Falar de política é tão difícil quanto discutir aspectos raciais ou sociais no passado. Ou até mesmo tomar posição por times de futebol. Qualquer assunto polêmico demora para ser assimilado pelas práticas de mercado, e os primeiros esforços sempre surgem de forma pouco consistente. Basta lembrar das rejeições dos Corintianos à marca Parmalat, e de como a Brahma hoje consegue trabalhar de maneira consistente com diversos times.
Para discutir esse assunto, precisamos separar a maneira como as marcas podem fazer isso. E há duas maneiras bastante distintas: somente usando o fato como contexto para propagandas, ou de fato tomando uma posição política.
O Ben & Jerry´s se enquadra no primeiro caso. Este tipo de movimento não pode ser chamado de novo ou incomum. Acontece há muitos anos, e temos muitos exemplos deles no Brasil. Em uma reportagem recente (veja aqui ) a Exame listou algumas dessas iniciativas de marcas.
No melhor estilo “Isentão”, o vídeo viral da Ben & Jerry´s mostrou pessoas que se conhecem e se amam divergindo sobre o impeachment da Presidente, usando o contexto político apenas para passar a imagem já consolidada de “Paz e Amor” que acompanha a marca desde o seu lançamento nos anos 70, pelos hippies Ben Cohen e Jerry Greenfield. (Veja o vídeo aqui ).
Mas a marca em si não toma nenhuma posição política, bem diferente do que a marca Habib´s, que de maneira incisiva, mas meio atabalhoada, tomou posição a favor do impeachment e fez disso uma campanha tática no dia das manifestações do dia 13 de Março.
Essa atitude pode ser explicada pelas posições políticas de seu fundador, Antonio Alberto Saraiva. Muitos empresários possuem posições políticas claras, e inclusive participam, doam e apoiam governos, como o caso de Luiza Helena Trajano, do Magazine Luiza. No entanto, nenhum até agora havia resolvido usar uma posição política como mote de campanha da marca de sua empresa.
Ainda que incomum até aqui, não podemos dizer que o movimento do Habib´s não possa indicar uma tendência futura. No passado, as marcas raramente se envolviam em questões sociais, ambientais ou raciais. E quando o faziam causavam grande alvoroço e indignação. Mas os consumidores passaram a cobrar das marcas que tomem posições, e muitas delas passaram a defender certos posicionamentos.
Tomar posição social hoje é mais comum, mas não menos polêmico.
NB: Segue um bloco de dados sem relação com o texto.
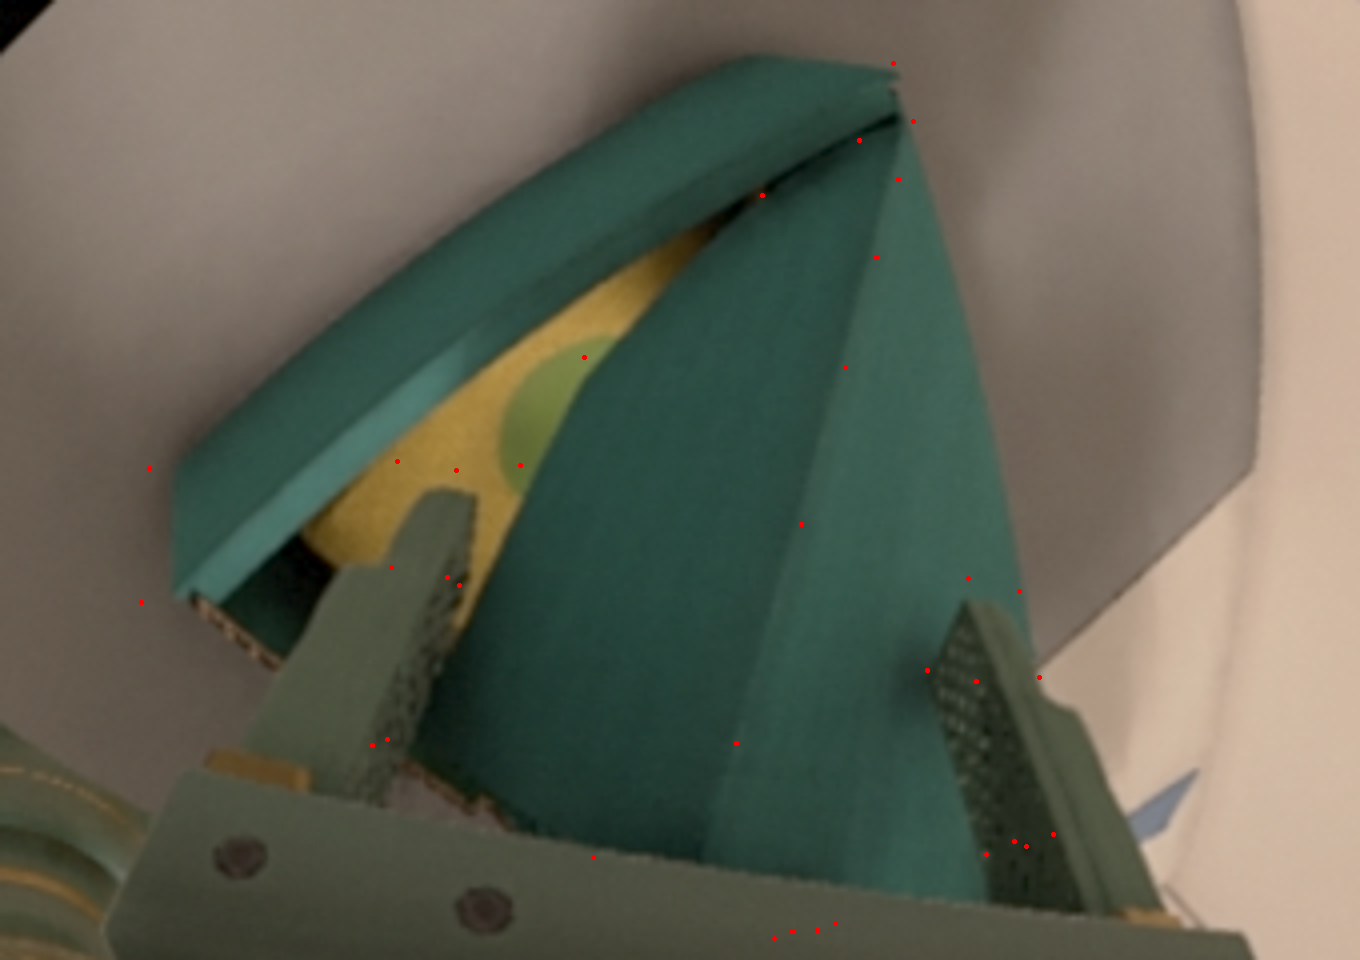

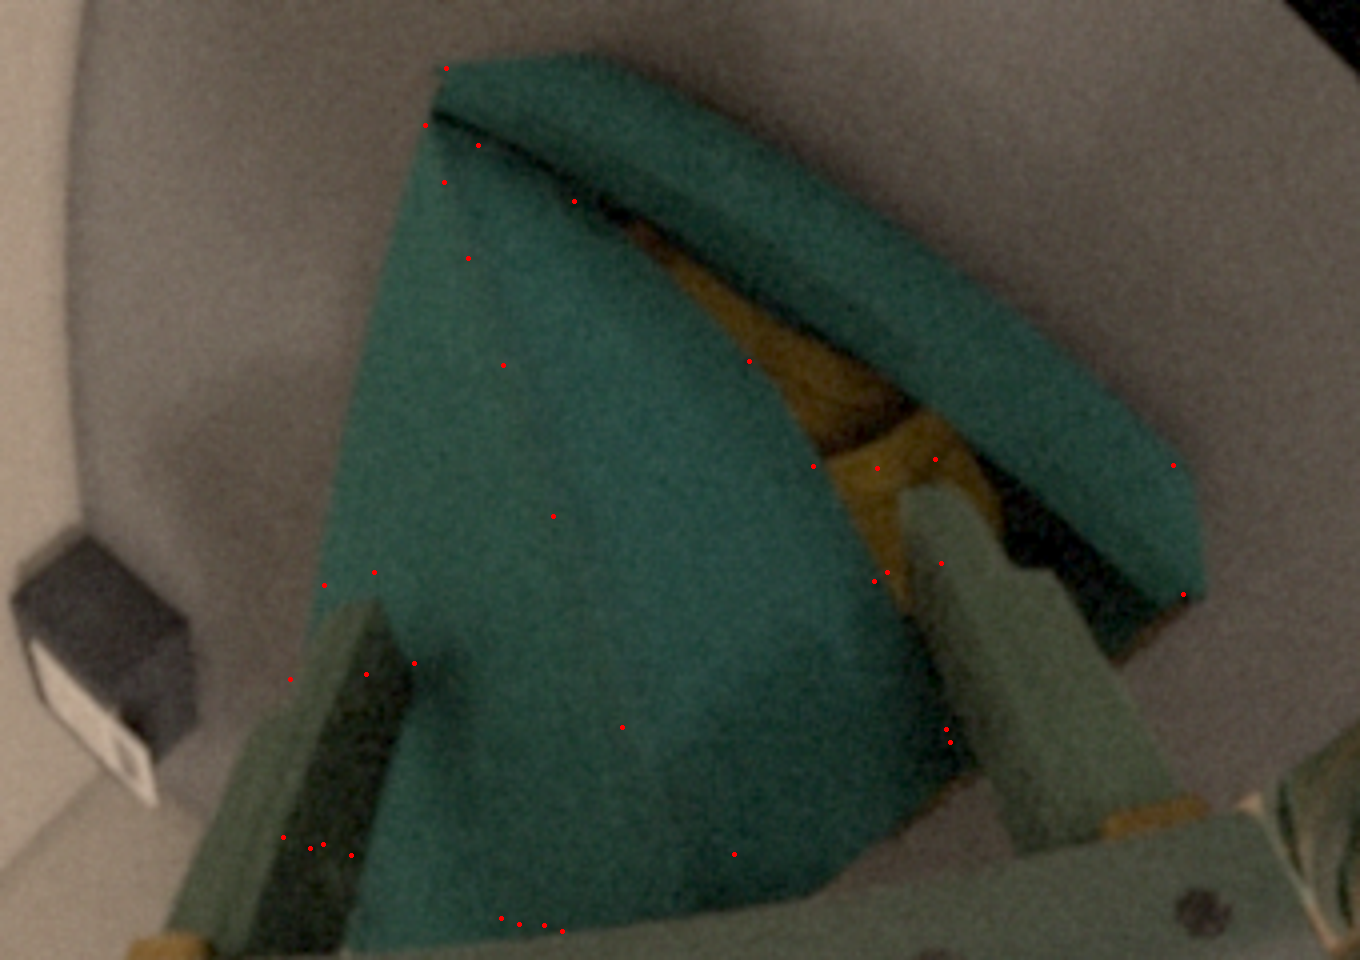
Basta lembrar da repercussão que o caso do Boticário teve no último dia dos namorados, quando defendeu os relacionamentos homossexuais (veja opinião deste blog aqui ). Fruto de uma série de investidas por setores mais tradicionais da sociedade, o Boticário não arredou pé. Fez dele um valor de sua empresa e lidou com o ganho e perda de mercado que isso pode ocasionar.
Para o caso de posições políticas, podemos inferir que o Habib´s incorreu no mesmo risco. Ao tomar posição pro-impeachment, parte de seus consumidores deve ter se tornado mais simpático à marca. Outra parcela, pode ter deixado de consumir o produto. Mas no caso político ainda ocorre um elemento que não havia sido muito discutido no caso das posições sociais: a posição contrária de parte dos funcionários.
O Branding não é apenas um instrumento de comunicação. Ele deve refletir os valores da empresa para que seja bem sucedido. Para que uma posição seja tomada pela marca, os valores da empresa devem ser compartilhados por toda a organização e estar presentes no dia-a-dia da empresa nos comportamento de seus colaboradores. Neste caso, como fazer com funcionários que são a favor do governo Dilma?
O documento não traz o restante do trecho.